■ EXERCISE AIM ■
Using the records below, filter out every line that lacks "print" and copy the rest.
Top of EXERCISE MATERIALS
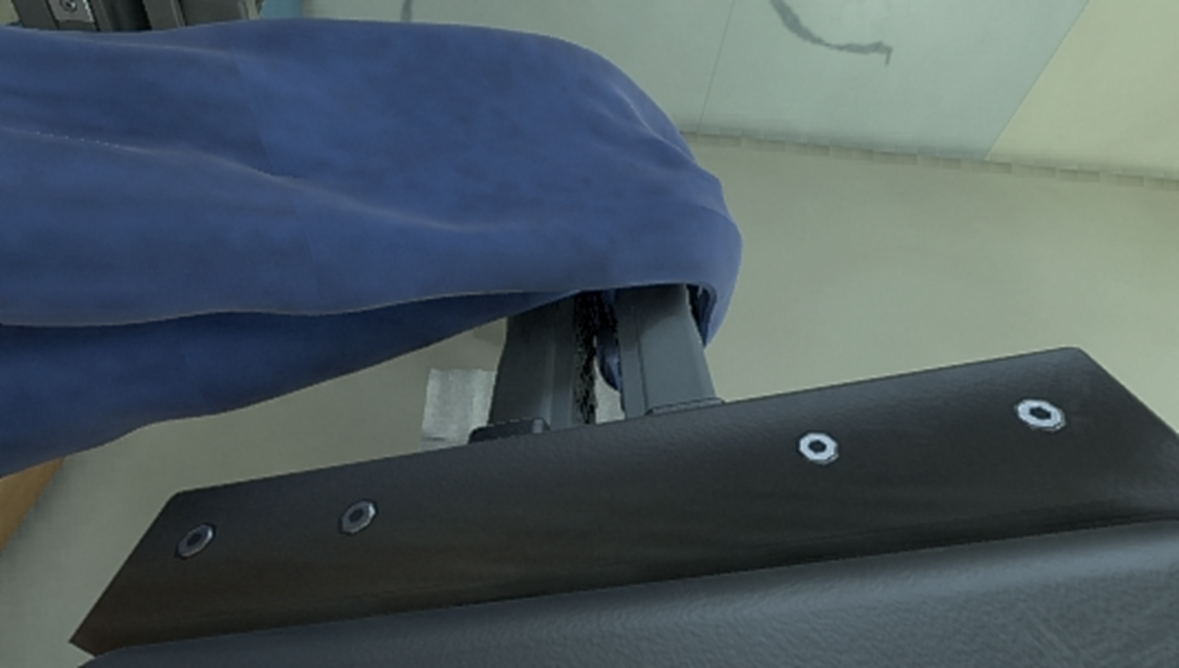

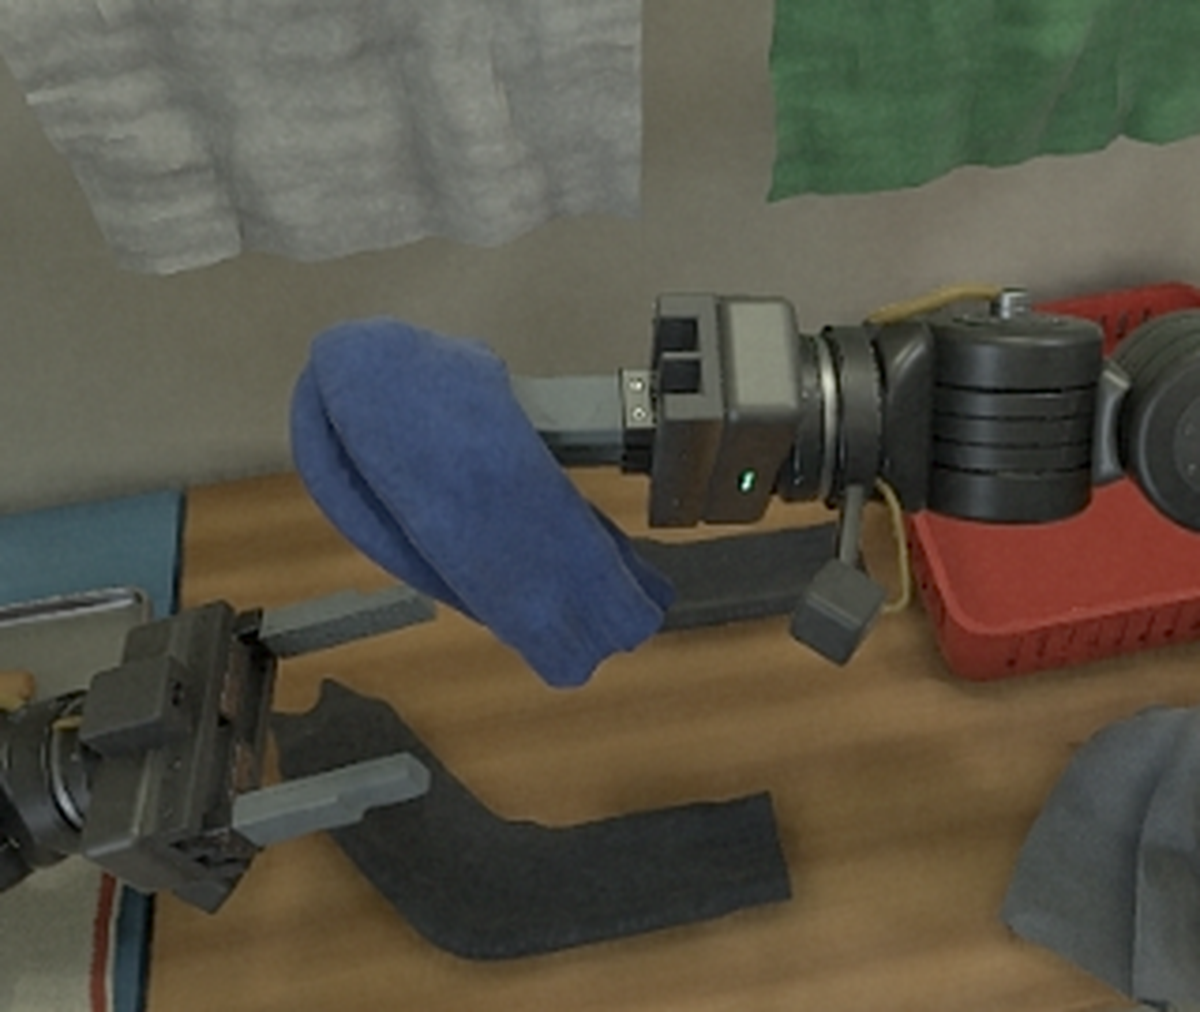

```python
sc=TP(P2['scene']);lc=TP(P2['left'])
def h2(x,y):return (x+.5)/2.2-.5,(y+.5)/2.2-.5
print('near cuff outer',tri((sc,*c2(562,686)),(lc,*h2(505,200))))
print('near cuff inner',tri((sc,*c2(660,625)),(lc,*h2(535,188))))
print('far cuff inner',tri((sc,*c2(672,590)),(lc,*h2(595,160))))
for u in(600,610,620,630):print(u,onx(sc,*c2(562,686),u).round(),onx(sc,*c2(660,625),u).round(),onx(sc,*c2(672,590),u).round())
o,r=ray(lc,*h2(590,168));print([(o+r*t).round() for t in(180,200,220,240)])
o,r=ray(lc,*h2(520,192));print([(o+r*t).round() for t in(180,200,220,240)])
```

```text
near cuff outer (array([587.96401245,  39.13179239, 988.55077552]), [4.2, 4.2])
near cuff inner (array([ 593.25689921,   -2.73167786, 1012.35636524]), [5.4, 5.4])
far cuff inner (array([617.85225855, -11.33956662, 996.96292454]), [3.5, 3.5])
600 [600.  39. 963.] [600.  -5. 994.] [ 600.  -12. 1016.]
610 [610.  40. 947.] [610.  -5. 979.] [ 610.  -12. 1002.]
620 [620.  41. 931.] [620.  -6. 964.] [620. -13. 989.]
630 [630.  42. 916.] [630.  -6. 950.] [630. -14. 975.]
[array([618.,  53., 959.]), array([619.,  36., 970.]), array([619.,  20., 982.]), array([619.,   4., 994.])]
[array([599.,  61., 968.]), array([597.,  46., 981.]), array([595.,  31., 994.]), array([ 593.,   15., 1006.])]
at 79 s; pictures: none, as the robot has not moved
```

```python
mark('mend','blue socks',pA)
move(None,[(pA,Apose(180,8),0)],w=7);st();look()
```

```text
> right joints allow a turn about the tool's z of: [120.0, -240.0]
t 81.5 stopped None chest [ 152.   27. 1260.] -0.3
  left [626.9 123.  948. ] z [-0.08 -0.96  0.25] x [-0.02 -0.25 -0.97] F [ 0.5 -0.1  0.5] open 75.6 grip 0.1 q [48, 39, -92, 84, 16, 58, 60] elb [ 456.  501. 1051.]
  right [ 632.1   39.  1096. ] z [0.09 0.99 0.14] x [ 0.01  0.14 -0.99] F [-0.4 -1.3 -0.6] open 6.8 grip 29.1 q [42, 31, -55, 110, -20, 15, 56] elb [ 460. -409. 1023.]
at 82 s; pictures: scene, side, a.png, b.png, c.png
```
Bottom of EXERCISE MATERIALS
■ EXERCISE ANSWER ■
print('near cuff outer',tri((sc,*c2(562,686)),(lc,*h2(505,200))))
print('near cuff inner',tri((sc,*c2(660,625)),(lc,*h2(535,188))))
print('far cuff inner',tri((sc,*c2(672,590)),(lc,*h2(595,160))))
for u in(600,610,620,630):print(u,onx(sc,*c2(562,686),u).round(),onx(sc,*c2(660,625),u).round(),onx(sc,*c2(672,590),u).round())
o,r=ray(lc,*h2(590,168));print([(o+r*t).round() for t in(180,200,220,240)])
o,r=ray(lc,*h2(520,192));print([(o+r*t).round() for t in(180,200,220,240)])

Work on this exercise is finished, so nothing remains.